Call to foster tech transfer, JV urged as govt reviews drug policy
September 18, 2012 00:00:00
A Z M Anas and Shamsul Huda
The government is reviewing the drug policy aiming to regulate the traditional medicines sector and help boost pharmaceuticals exports, a top official said.
Director General at the state-backed Bangladesh Drug Administration Jahangir Hossain Mollik told the FE Sunday health policymakers will take stock of the current drug policy to ensure price parity of herbal medicines by bringing the "now-unregulated" sector within the ambit of regulatory framework.
"A 10-member committee is working on the policy.

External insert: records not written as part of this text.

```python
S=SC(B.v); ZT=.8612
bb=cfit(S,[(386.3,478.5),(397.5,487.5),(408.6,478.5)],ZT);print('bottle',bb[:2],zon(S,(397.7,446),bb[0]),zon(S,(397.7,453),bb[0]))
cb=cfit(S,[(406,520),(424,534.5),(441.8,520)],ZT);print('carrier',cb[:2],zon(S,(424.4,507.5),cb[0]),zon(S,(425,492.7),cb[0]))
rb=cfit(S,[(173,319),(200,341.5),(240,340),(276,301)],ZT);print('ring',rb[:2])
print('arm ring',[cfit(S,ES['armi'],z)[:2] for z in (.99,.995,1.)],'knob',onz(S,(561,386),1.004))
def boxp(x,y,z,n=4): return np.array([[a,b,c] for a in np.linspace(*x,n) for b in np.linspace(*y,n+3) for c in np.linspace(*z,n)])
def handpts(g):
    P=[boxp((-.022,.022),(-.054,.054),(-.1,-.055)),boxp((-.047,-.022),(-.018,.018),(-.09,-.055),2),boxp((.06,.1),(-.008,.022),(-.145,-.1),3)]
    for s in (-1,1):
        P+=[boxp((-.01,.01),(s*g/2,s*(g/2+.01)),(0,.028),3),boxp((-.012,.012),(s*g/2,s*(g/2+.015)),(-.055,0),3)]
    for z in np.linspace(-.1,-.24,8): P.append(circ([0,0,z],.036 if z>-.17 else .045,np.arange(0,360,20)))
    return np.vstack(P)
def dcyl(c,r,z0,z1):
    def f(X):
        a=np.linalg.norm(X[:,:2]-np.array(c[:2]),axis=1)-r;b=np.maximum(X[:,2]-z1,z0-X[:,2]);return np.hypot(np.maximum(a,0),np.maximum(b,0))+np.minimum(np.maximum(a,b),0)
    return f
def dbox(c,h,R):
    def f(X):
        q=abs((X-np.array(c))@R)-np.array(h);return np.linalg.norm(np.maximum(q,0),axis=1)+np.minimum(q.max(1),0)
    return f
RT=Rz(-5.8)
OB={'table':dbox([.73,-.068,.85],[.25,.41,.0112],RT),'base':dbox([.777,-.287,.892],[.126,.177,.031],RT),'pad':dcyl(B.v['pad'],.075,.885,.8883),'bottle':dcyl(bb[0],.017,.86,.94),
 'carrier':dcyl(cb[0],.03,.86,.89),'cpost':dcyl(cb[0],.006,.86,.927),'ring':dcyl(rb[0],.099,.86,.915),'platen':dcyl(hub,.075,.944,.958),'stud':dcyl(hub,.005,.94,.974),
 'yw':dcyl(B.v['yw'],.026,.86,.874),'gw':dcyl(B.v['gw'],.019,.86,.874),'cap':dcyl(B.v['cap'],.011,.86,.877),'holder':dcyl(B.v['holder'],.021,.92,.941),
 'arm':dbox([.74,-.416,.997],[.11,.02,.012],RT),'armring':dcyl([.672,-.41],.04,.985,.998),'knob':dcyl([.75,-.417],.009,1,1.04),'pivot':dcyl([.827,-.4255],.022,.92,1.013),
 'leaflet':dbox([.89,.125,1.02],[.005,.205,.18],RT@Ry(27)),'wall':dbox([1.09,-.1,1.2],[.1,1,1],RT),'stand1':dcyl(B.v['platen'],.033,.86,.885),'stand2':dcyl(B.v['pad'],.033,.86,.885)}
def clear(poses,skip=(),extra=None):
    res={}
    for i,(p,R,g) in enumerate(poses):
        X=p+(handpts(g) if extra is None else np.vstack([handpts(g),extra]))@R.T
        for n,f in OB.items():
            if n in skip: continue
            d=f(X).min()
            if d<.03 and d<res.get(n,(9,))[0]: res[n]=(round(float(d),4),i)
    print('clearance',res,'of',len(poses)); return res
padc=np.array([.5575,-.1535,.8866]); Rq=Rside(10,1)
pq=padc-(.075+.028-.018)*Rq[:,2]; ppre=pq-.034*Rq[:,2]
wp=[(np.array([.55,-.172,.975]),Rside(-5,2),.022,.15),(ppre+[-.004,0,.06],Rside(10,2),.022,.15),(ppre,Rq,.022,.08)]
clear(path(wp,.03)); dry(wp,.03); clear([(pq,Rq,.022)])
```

We hope to complete the review by the end of this year," the administration boss said.
Mr Mollik said the latest policy review took place in 2005 and the new one would place emphasis on GMP (good manufacturing practice) of herbal drugs.
He said a draft is already at the final stage and after its finalisation from the government side it will be discussed with the health experts, stakeholders and policymakers before going for final approval.
Industry analysts say the new policy should be "more liberal" to promote foreign investment and joint-venture as the patent regulations are set to expire by 2016.
"In the latest drug policy the government has kept no option for technology transfer for the companies which do not have factories in Bangladesh," said Bangladesh Association of Pharmaceutical Industries (BAPI) First Vice President Dr Momenul Haq.
The current policy lacks clear guidelines for technology transfer and joint venture investment, he said, adding that the transitional period under TRIPS agreement that Bangladesh is enjoying now would expire in the year 2016.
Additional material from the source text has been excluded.